Member of the National Assembly
- Incumbent
- Assumed office 1 August 2022

Personal details
- Born: 15 August 1973 (age 52) Sremska Mitrovica, SAP Vojvodina, SR Serbia, SFR Yugoslavia
- Party: DS (2008–present)
- Alma mater: University of Belgrade Higher School for Sports Coaches
- Occupation: Politician

= Dragana Rakić =

Serbian politician

Dragana Rakić (Драгана Ракић; born 15 August 1973) is a Serbian politician who has been a member of the National Assembly since 1 August 2022. She is the deputy president of the Democratic Party (DS).

== Biography ==
Rakić was born on 15 August 1973 in Sremska Mitrovica, SAP Vojvodina, SR Serbia, SFR Yugoslavia. She graduated from the Faculty of Philology, University of Belgrade at the Department of General Literature and Literary Theory in 1988. She is currently a PhD student at the same faculty. Her field of scientific research is the cultural history of South Banat.

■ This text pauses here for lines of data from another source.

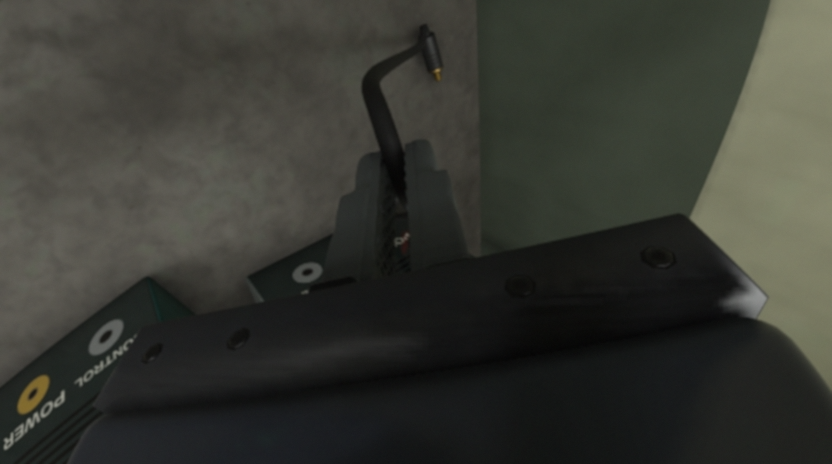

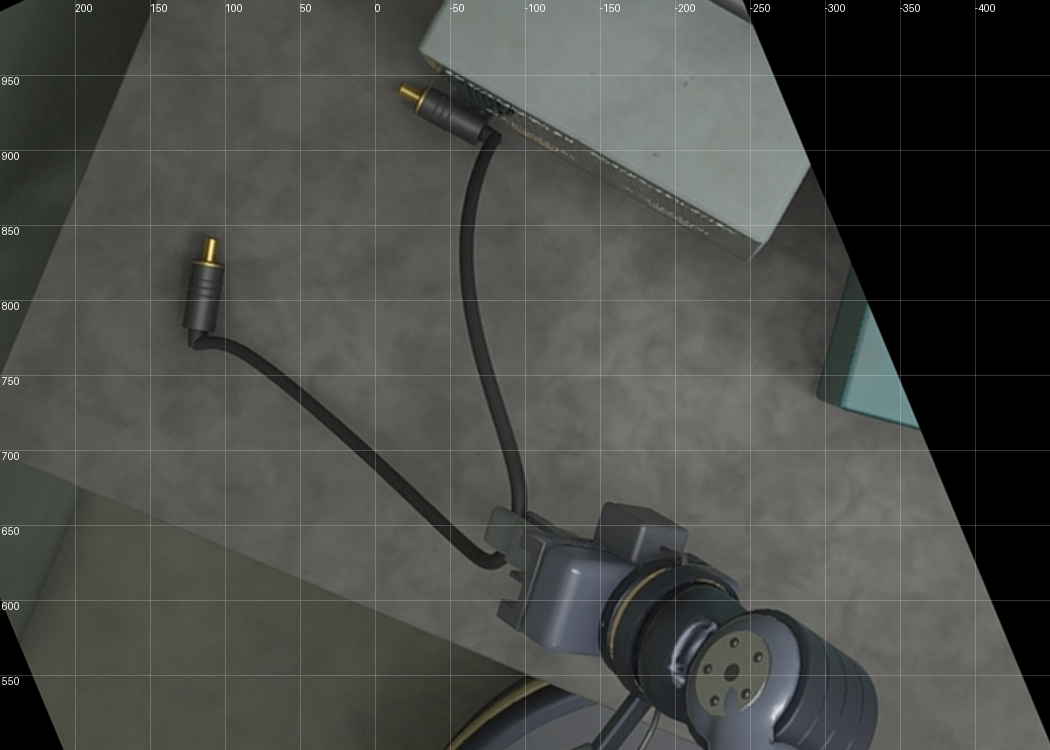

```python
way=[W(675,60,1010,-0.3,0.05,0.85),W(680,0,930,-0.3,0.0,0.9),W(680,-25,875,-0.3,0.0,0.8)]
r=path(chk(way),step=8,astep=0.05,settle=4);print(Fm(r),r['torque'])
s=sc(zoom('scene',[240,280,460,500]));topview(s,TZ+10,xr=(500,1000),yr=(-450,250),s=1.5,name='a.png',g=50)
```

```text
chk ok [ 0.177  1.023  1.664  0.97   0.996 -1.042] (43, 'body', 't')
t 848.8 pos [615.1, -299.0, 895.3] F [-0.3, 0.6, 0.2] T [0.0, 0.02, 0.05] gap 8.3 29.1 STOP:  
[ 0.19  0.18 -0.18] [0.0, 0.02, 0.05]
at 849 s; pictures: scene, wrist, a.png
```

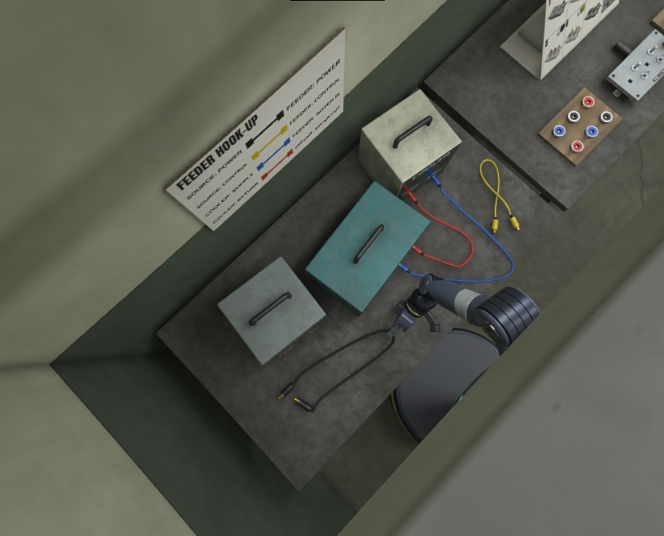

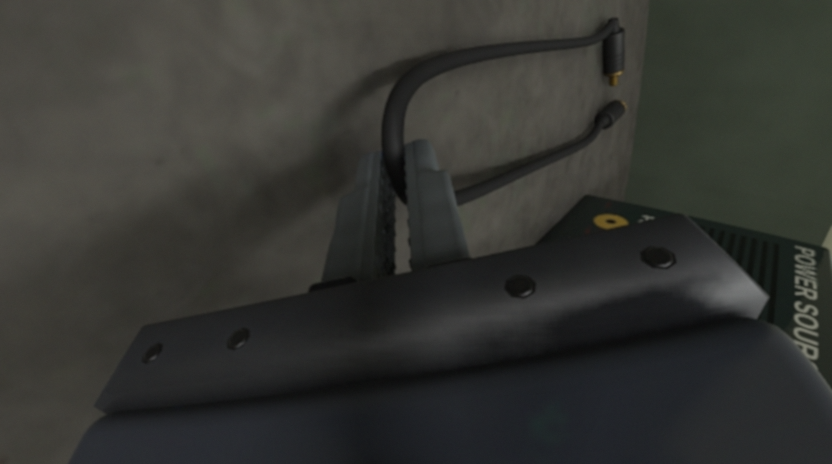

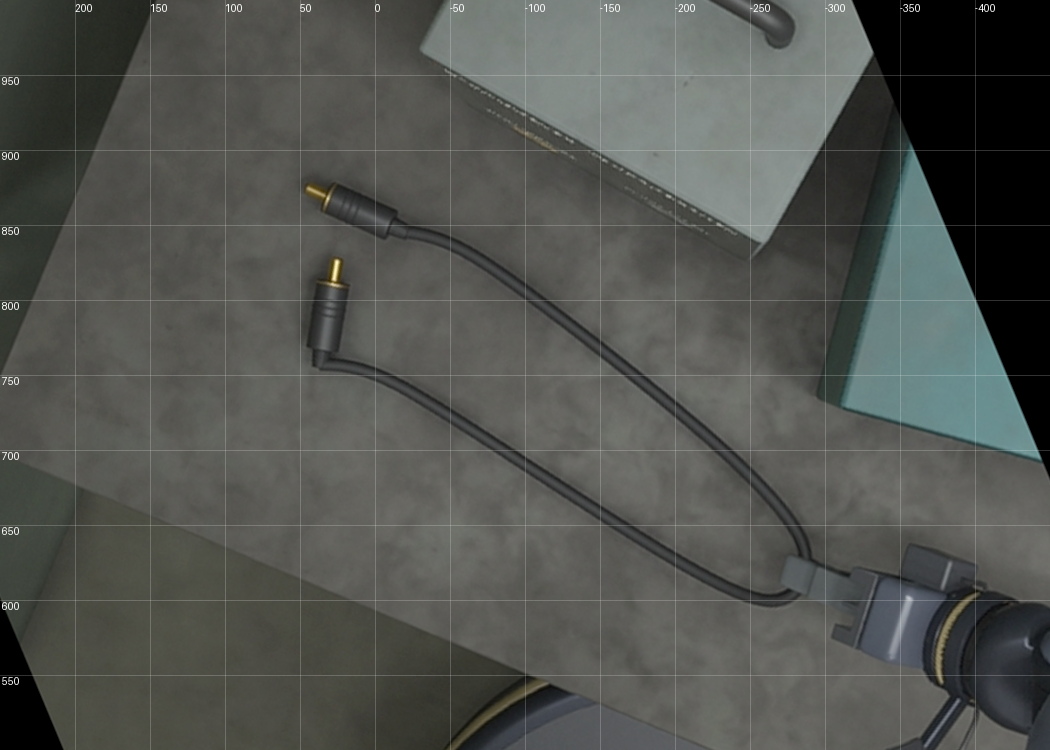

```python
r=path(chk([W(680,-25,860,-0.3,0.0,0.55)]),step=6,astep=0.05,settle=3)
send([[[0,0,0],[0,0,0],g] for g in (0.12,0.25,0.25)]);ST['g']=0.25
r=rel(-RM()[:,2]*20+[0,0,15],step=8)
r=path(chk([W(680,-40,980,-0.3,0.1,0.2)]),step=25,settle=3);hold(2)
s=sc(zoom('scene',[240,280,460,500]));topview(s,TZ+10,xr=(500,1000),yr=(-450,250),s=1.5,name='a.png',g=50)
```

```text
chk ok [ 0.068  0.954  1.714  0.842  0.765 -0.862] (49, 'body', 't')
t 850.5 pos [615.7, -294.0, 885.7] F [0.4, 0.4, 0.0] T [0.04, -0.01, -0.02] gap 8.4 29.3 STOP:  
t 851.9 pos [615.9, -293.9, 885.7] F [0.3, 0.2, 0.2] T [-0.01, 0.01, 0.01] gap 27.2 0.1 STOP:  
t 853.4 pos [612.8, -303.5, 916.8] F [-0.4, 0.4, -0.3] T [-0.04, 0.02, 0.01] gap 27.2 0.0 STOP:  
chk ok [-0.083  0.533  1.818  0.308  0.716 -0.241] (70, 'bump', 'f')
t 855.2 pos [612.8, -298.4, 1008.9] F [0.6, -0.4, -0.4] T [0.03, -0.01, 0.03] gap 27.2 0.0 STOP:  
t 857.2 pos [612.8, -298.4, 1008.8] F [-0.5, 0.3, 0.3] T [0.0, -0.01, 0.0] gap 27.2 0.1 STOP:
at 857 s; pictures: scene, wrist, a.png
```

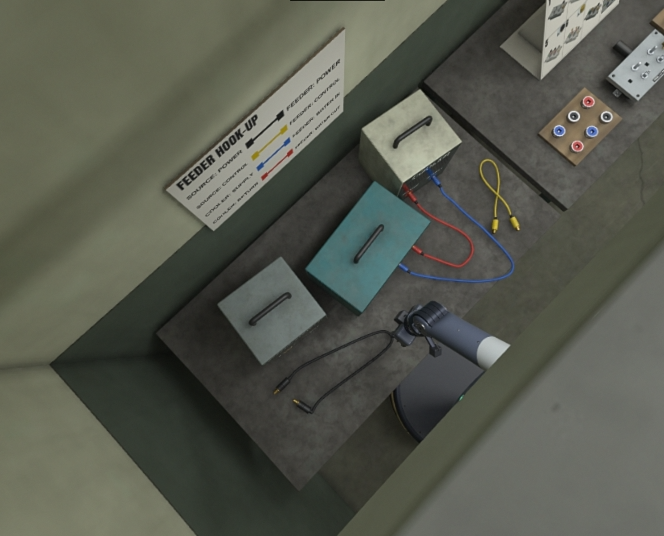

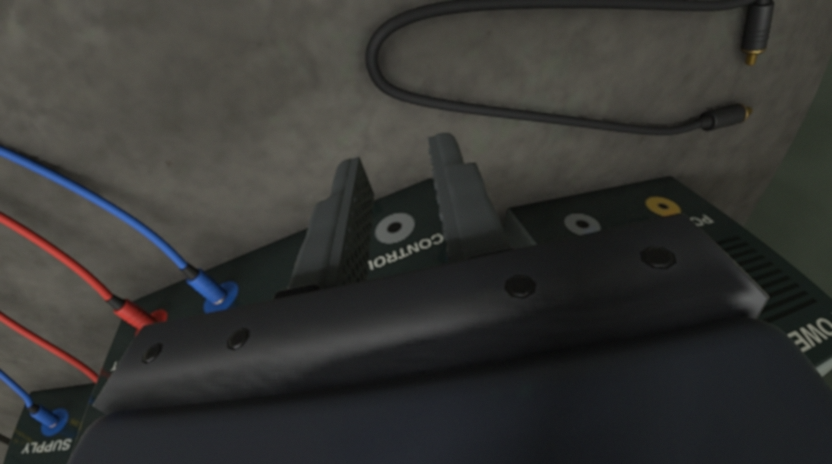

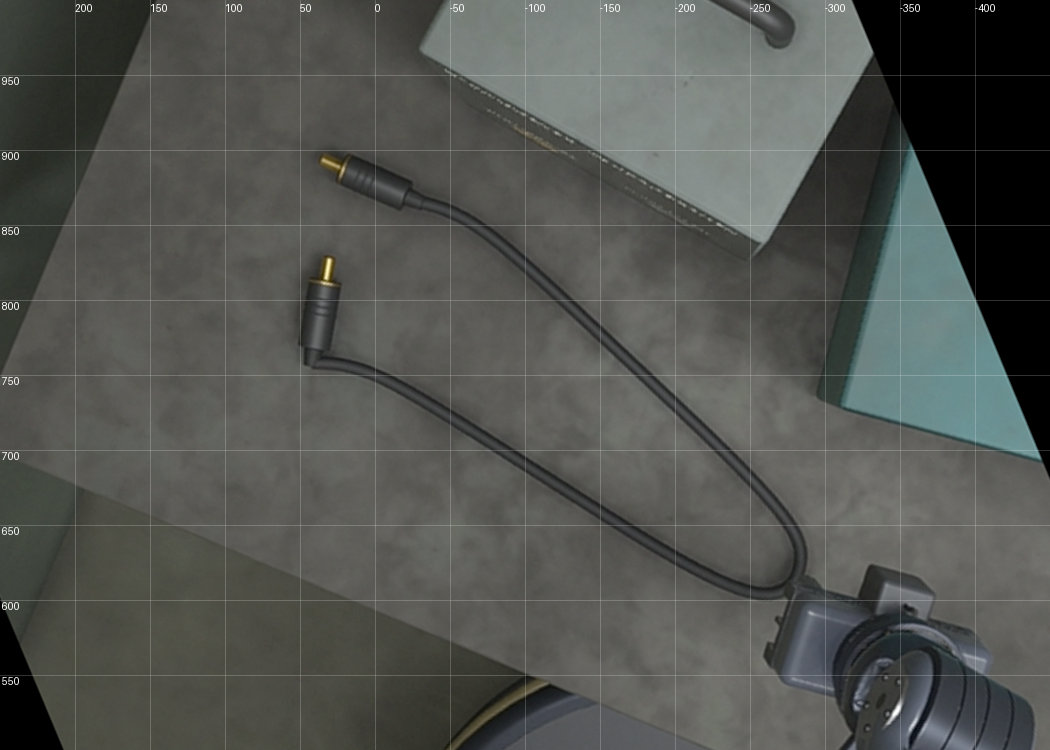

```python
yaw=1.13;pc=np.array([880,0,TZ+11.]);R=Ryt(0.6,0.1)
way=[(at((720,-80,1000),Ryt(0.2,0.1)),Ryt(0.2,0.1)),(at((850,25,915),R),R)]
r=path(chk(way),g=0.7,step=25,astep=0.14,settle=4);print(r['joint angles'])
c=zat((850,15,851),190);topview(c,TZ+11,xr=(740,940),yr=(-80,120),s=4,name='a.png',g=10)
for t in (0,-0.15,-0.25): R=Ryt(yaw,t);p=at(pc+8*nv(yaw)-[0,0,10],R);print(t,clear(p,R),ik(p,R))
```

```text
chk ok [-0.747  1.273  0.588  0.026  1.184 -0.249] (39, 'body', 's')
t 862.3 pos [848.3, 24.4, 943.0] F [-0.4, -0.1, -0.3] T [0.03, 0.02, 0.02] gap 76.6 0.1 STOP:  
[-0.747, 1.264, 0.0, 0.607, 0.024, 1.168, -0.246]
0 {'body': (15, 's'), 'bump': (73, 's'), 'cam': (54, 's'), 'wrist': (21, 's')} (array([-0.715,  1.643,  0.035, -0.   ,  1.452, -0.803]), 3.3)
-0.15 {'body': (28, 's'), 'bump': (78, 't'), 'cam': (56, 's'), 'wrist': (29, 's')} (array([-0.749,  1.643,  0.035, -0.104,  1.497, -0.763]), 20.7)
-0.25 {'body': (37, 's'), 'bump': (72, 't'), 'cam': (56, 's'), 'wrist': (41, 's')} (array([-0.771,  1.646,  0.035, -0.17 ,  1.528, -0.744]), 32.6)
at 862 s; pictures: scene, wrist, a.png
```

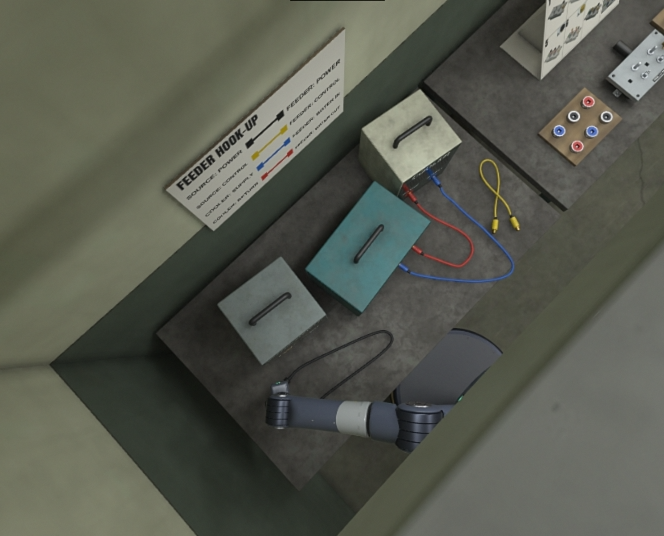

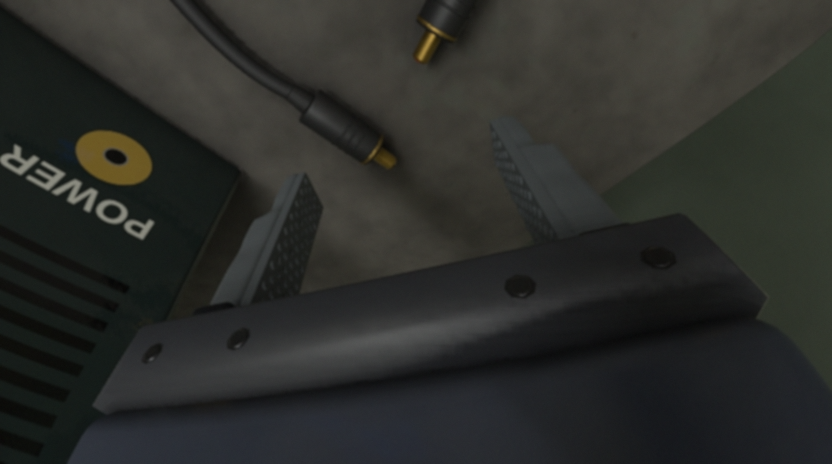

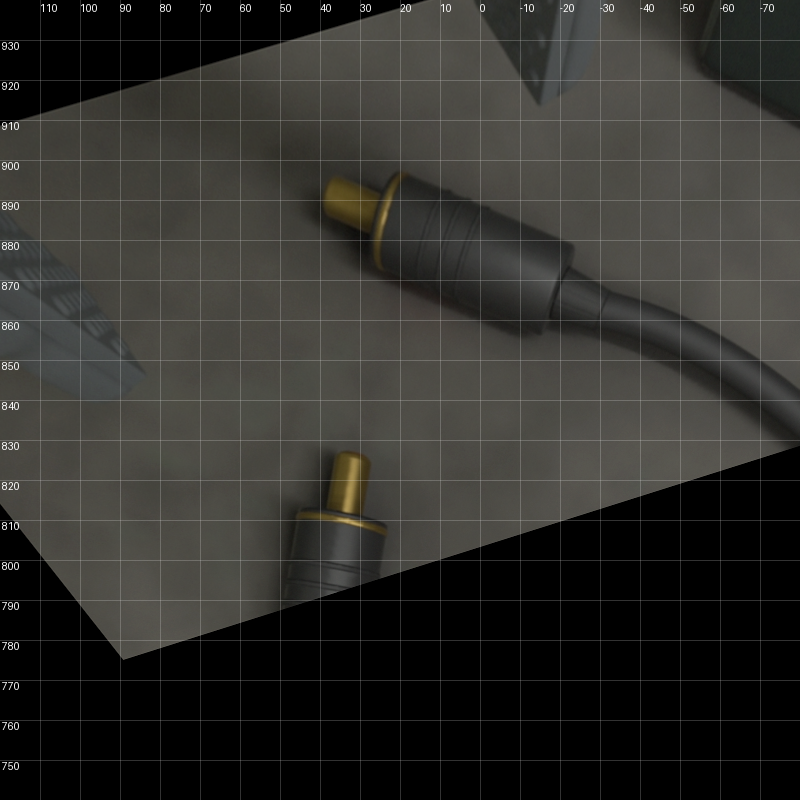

She also graduated from the Higher School for Sports Coaches in Belgrade and earned the title of basketball coach. She was an active basketball player and basketball coach until 2008.

She is employed at the City Library in Vršac. She is the president of the board of directors of the Ljuba Davidović Foundation, member of the supervisory board of the Center for Women's Rights in Vršac, member of the Independent Association of Journalists of Vojvodina and a member of the Library Association of Serbia (BDS).

=== Political career ===
Rakić joined the Democratic Party (DS) in 2008.

She has been a member of the municipal board of DS in Vršac since 2010. She was a member of the Assembly of the City of Vršac. Since November 2014, she has been the vice president of the city board of DS in Vršac.

She was elected to the main board of the DS in 2017 and was elected vice president of DS on 2 June 2018.

In the 2022 general election, the Democratic Party contested as part of the United for the Victory of Serbia alliance and Rakić was elected to the National Assembly.

== Personal life ==
Rakić is married and has a son. She speaks English and Russian.